Hace tiempo, cuando ETA ya había sido derrotada por las fuerzas de seguridad y la justicia españolas, un oficial de la Guardia Civil me confesó: "Tras los atentados de Zaragoza y de Vic (1991, diez muertos, cinco de ellos niños), sabíamos que había que perseguirlos allí donde se escondiesen. Eran ellos o nosotros. O los cazábamos o nos seguirían matando".
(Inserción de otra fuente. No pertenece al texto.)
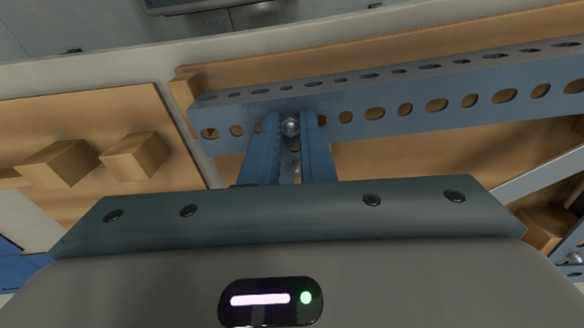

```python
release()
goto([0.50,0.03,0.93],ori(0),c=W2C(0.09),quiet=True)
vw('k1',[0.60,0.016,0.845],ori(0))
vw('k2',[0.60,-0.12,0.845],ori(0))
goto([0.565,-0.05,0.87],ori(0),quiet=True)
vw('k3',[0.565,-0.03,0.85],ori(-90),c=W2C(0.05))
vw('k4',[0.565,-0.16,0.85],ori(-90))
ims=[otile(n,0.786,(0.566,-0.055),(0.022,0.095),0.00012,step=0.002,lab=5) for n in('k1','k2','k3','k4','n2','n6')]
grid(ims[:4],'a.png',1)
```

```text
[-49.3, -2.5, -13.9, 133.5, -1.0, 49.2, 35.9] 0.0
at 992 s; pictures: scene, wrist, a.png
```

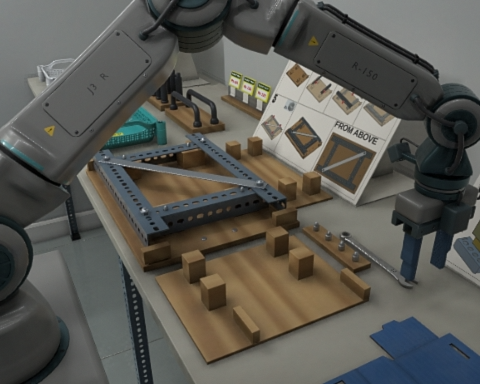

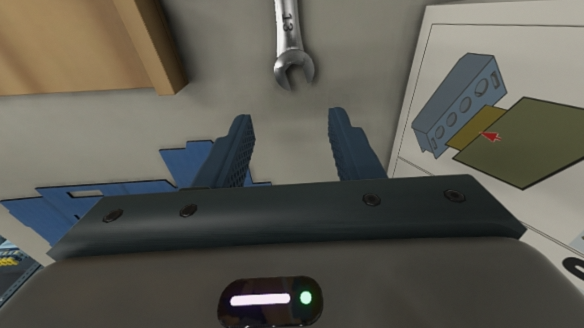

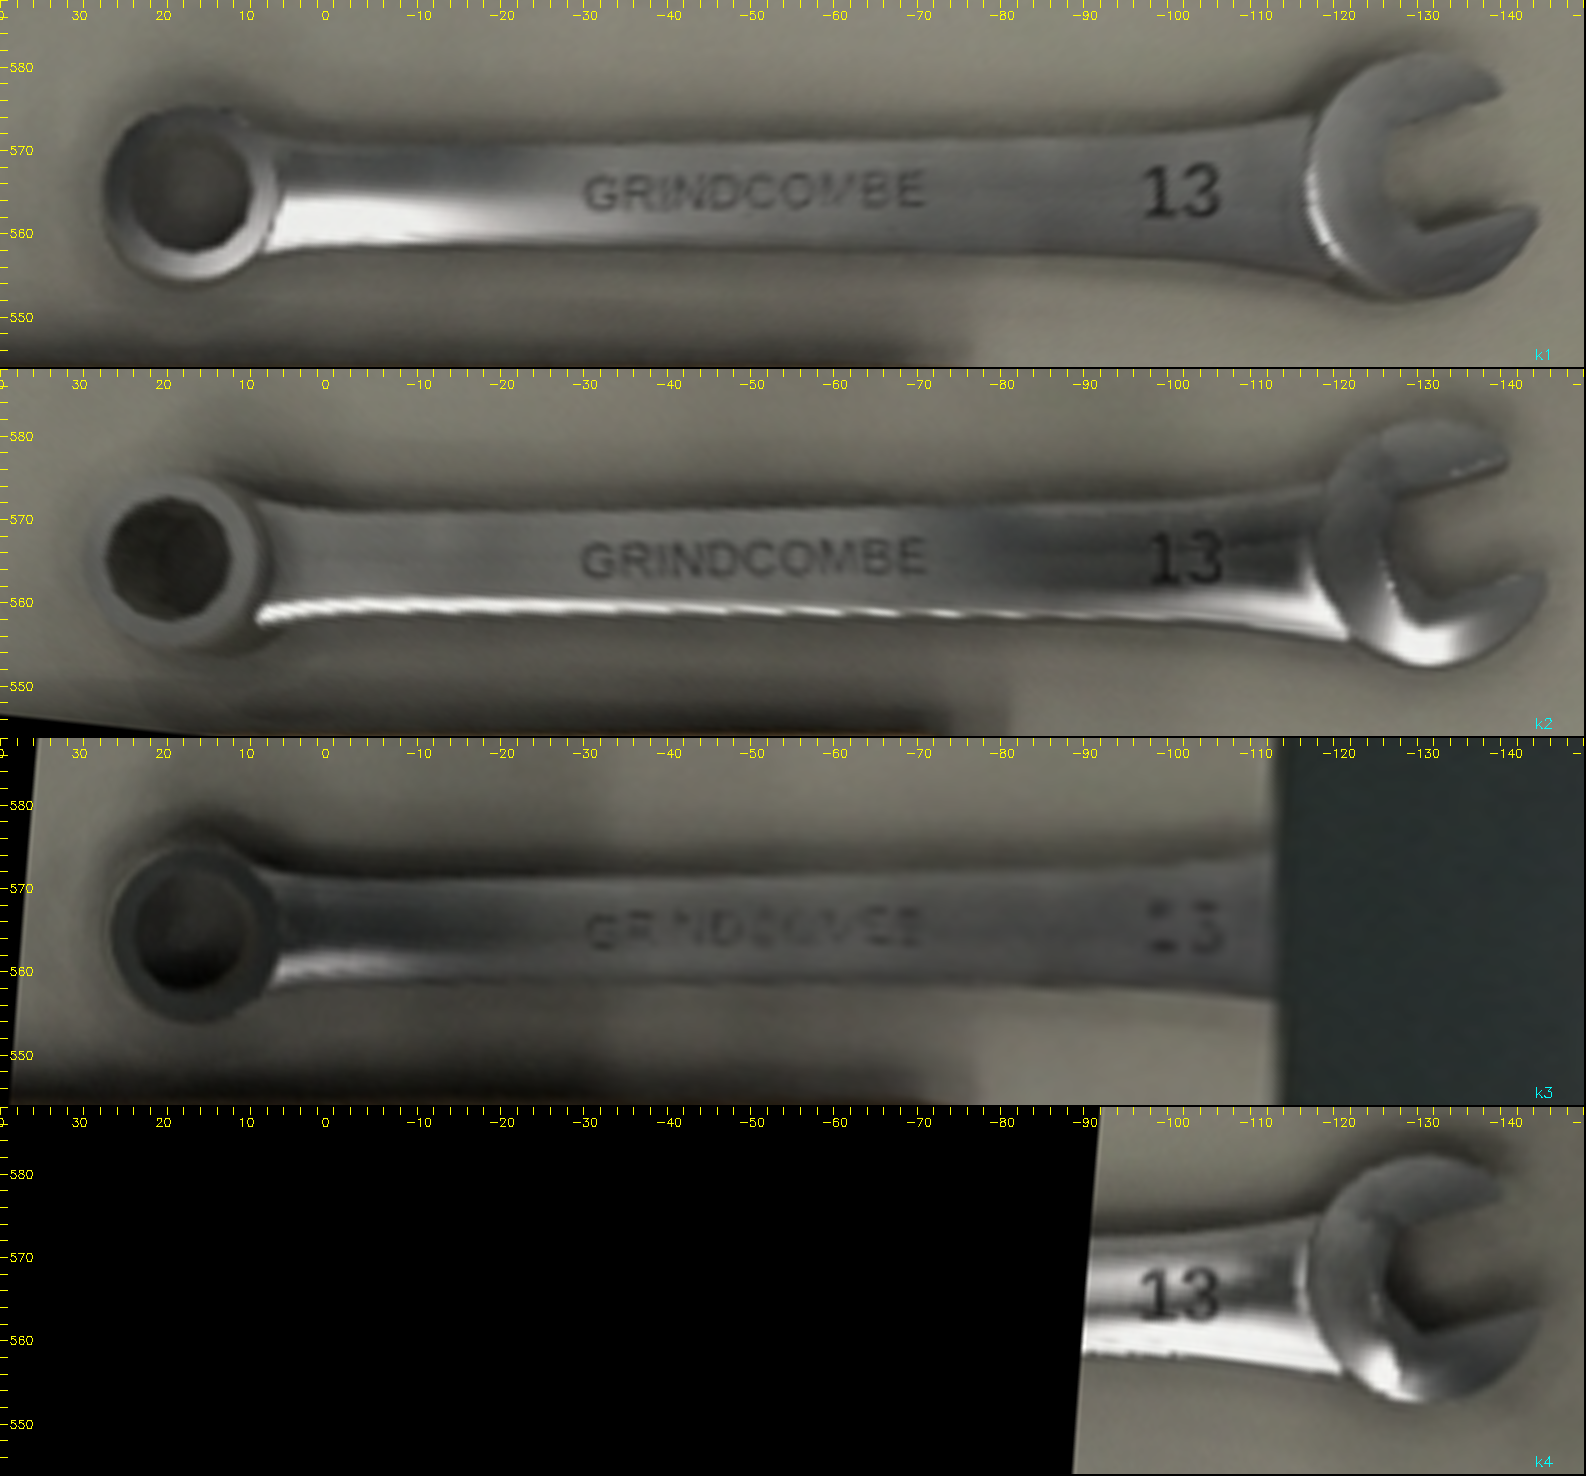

Con Josu Ternera al frente de ETA, la banda vivió sus años más sangrientos. Fueron los años –finales de los 80- de Vic, Zaragoza, Hipercor... Los madrileños aprendimos a convivir con el olor de la goma 2 y el sonido de las sirenas que demasiadas mañanas nos despertaron tras atentados al paso de comitivas de guardias civiles o militares. Mientras en las calles de toda España las balas y la dinamita etarra seguían matando, en Francia, Policía y Guardia Civil trabajaban sobre el terreno para descabezar una y otra vez a ETA: Paquito, Mikel Antza, Txeroki, Thierry… Los jefes etarras iban cayendo casi sin tener tiempo de tomar posesión, gracias a una labor silenciosa y eficaz de los agentes españoles en suelo francés. Mientras, desde la Audiencia Nacional, unos cuantos jueces y fiscales, con la Policía como principal ariete, cercaban todo el aparato financiero y económico de ETA: las herriko-tabernas, el periódico Egin y el siniestro sistema de recaudación maquillado con el nombre de impuesto revolucionario fueron despedazados por la Justicia.
Josu Ternera, con cuatro procedimientos pendientes en España –entre ellos el atentado de Zaragoza- quiso arrogarse el protagonismo en el final de ETA: fue quien leyó, junto a Soledad Iparraguirre, Amboto, el último comunicado, un intento de maquillar lo que era una derrota sin paliativos. El Servicio de Información de la Guardia Civil abrió poco después la 'Operación Infancia Robada', que ha acabado hoy en un aparcamiento, junto a los Alpes.